En sus primeras obras, como Poemas (1930) y Bumba-Meu-Poeta (1936), ya se advierte una tensión productiva entre lo lúdico y lo sagrado, entre el surrealismo que lo ronda y una religiosidad que no se avergüenza de la carne ni del delirio. El espíritu de Apollinaire, con su modernidad embriagada, sobrevuela algunos pasajes, pero siempre es contenido por una conciencia que sospecha del vértigo sin red. La lógica en Mendes no constriñe: libera. Es, como en Rimbaud, una lógica poética, visionaria, capaz de reconstruir el mundo sin renunciar a su desorden. Pero Mendes nunca es un anarquista del verso; es, más bien, un arquitecto de lo invisible.
El sentimiento, por su parte, se manifiesta no como una emoción anecdótica, sino como un estado del ser. En Mendes, el sentimiento es metafísico, y a menudo parece anteceder al lenguaje. Hay pasajes en su poesía donde se respira una mística no doctrinaria, una fe que no teme al vacío. En este sentido, se emparenta con San Juan de la Cruz, no tanto por la forma cuanto por la vivencia interior: la experiencia de la noche oscura, del desasimiento, del amor como proceso de negación y revelación. Pero también se halla en él la fragilidad iluminada de Rainer Maria Rilke, especialmente en esa capacidad de nombrar lo inapresable sin despojarlo de su misterio.
Y el sentimiento, ese otro polo, no es tampoco mera sensibilidad dispersa. En Mendes, el sentimiento es filosófico, casi místico. A menudo parece escribir desde una emoción que precede al lenguaje, desde un temblor anterior al verbo. Sin embargo, esa emoción se decanta en versos de una extraña lucidez, como si el alma, al hablar, se pusiera súbitamente en orden. Lo amoroso, lo religioso, lo existencial se entrelazan en un canto que no niega el dolor ni el absurdo, pero que los mira con la ternura de quien ha visto más allá del velo. Pero esa razón en Mendes no es fría ni apolínea: es una razón en estado de fiebre, un pensamiento habitado por lo sagrado. Hay en su obra una búsqueda constante por la totalidad, por la síntesis de lo fragmentado. Como en Fernando Pessoa, otro poeta del desdoblamiento y del claroscuro, Mendes cultiva una pluralidad de registros sin traicionar nunca su núcleo ardiente. No necesita crear heterónimos: él mismo es un hombre dividido que ha hecho del abismo una brújula.

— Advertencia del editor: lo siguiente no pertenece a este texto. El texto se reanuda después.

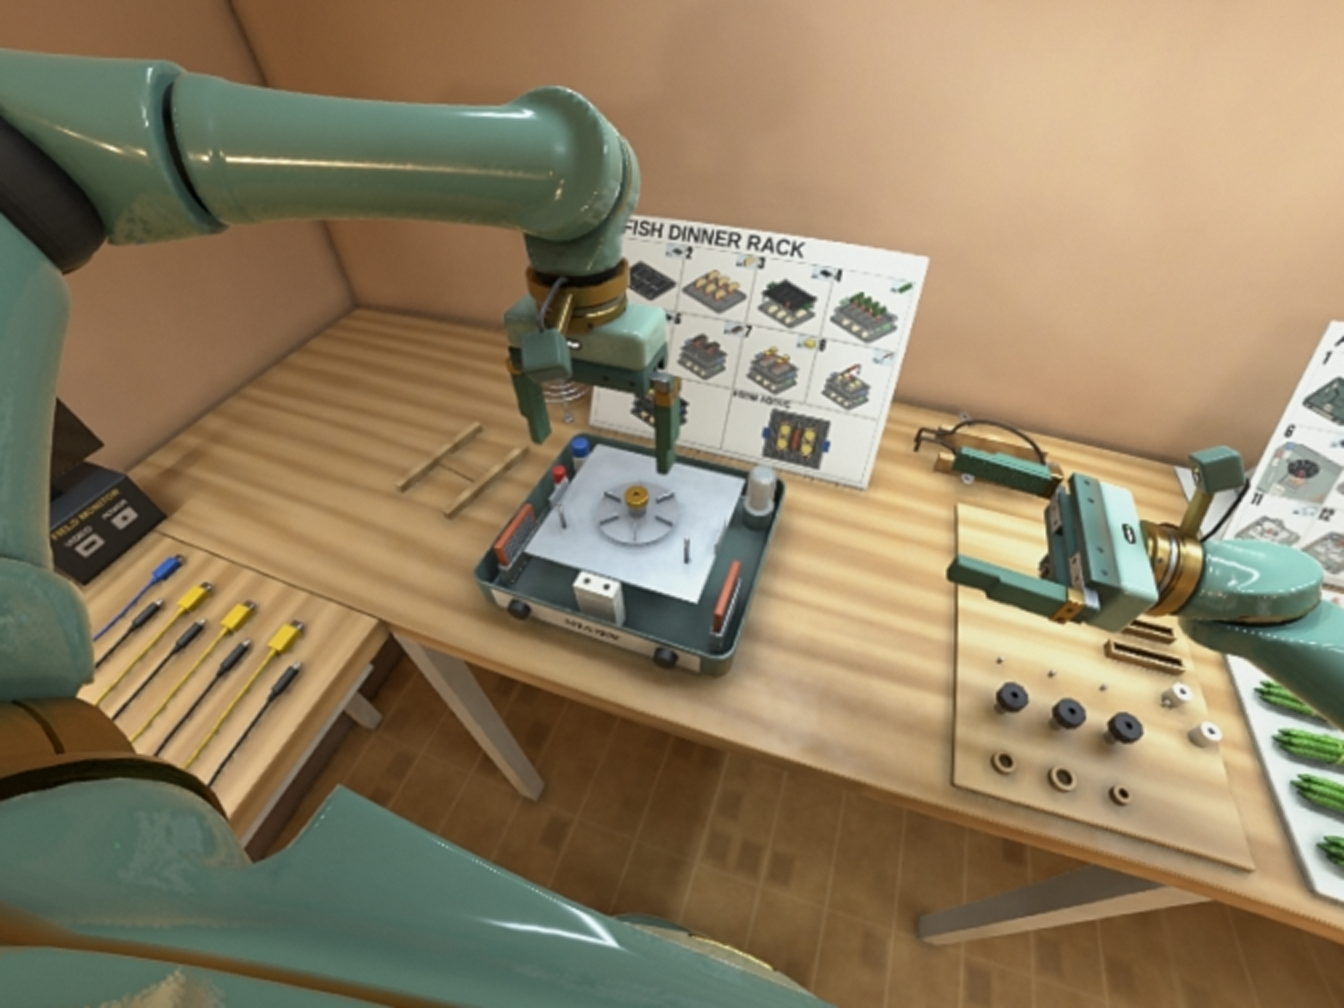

Lo amoroso en Mendes es siempre atravesado por una interrogación. Lo erótico se vuelve cósmico; lo religioso, íntimo; lo cotidiano, eterno. Esta capacidad de transfigurar lo simple recuerda a Giuseppe Ungaretti, su contemporáneo italiano, cuyo lenguaje también reduce la materia hasta volverla símbolo. Y sin embargo, Mendes es profundamente brasileño, herencia de Manuel Bandeira, de la oralidad, del sincretismo espiritual, del carnaval como metáfora de la muerte y del renacimiento.

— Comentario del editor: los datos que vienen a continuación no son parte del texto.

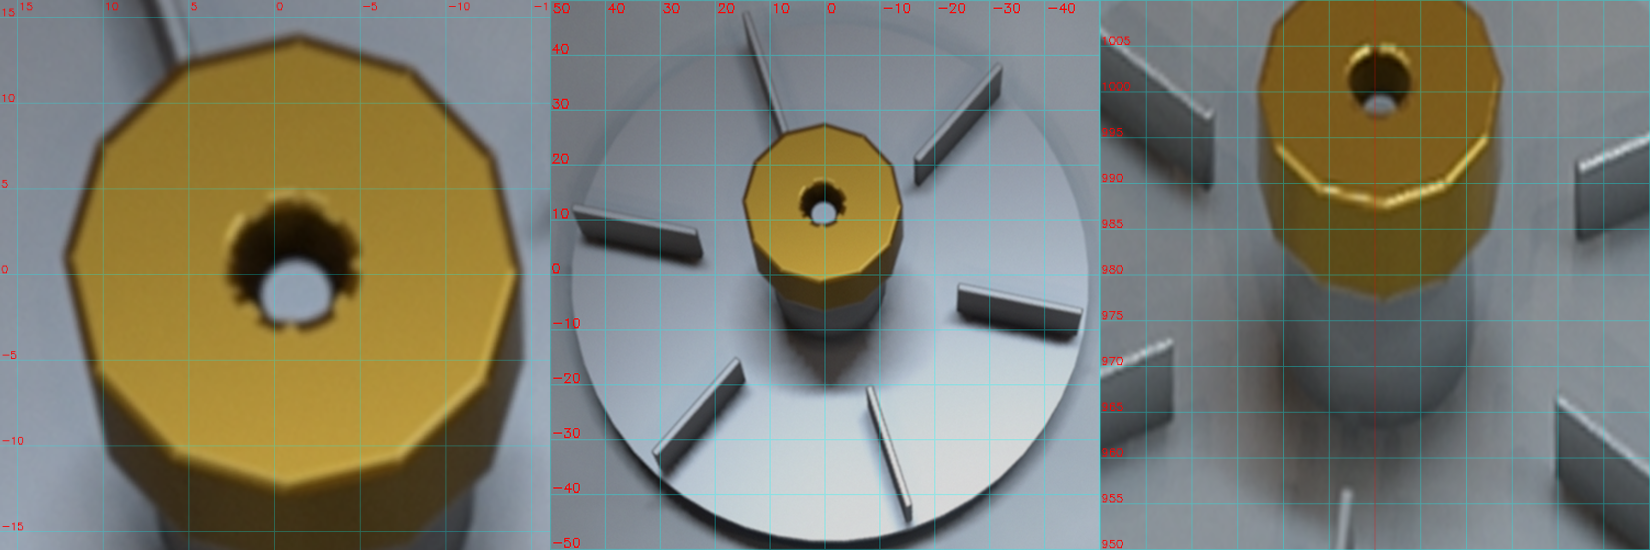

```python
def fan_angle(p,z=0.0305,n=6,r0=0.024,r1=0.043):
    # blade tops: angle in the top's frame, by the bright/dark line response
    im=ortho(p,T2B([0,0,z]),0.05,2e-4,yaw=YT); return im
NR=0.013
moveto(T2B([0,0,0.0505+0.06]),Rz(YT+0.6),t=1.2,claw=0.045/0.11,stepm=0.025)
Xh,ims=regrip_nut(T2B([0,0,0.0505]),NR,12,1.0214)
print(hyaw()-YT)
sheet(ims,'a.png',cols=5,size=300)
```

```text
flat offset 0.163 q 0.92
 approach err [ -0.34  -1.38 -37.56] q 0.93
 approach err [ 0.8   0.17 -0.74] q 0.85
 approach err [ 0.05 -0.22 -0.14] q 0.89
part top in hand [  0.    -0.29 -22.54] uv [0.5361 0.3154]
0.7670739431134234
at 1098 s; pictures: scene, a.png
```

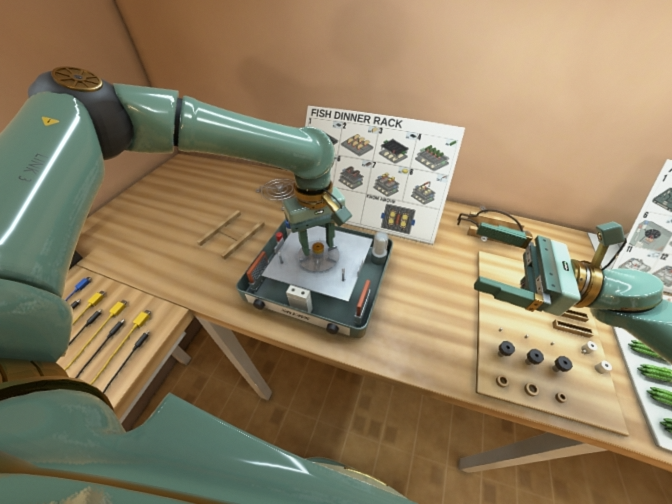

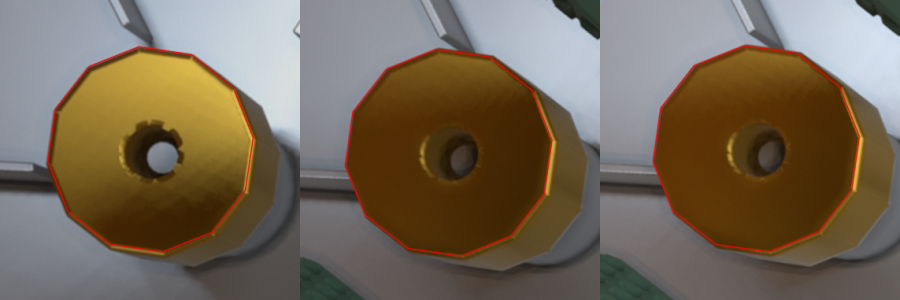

Murilo Mendes no fue un místico en el sentido tradicional, aunque lo frecuentó. Fue un visionario moderno, un vidente que entendía la ironía. Su pensamiento avanza en espiral, como los místicos, pero también como los filósofos existencialistas que en su siglo —Sartre, Camus, Unamuno— trataban de salvar al ser humano de la náusea o del sinsentido. Supo que la poesía no es consuelo, sino clarividencia. Y en esa clarividencia, razón y sentimiento no se contradicen: se necesitan. En sus textos, la conciencia se ensancha hasta tocar la intemperie del alma. El pensamiento deviene experiencia espiritual, y la emoción, forma de conocimiento.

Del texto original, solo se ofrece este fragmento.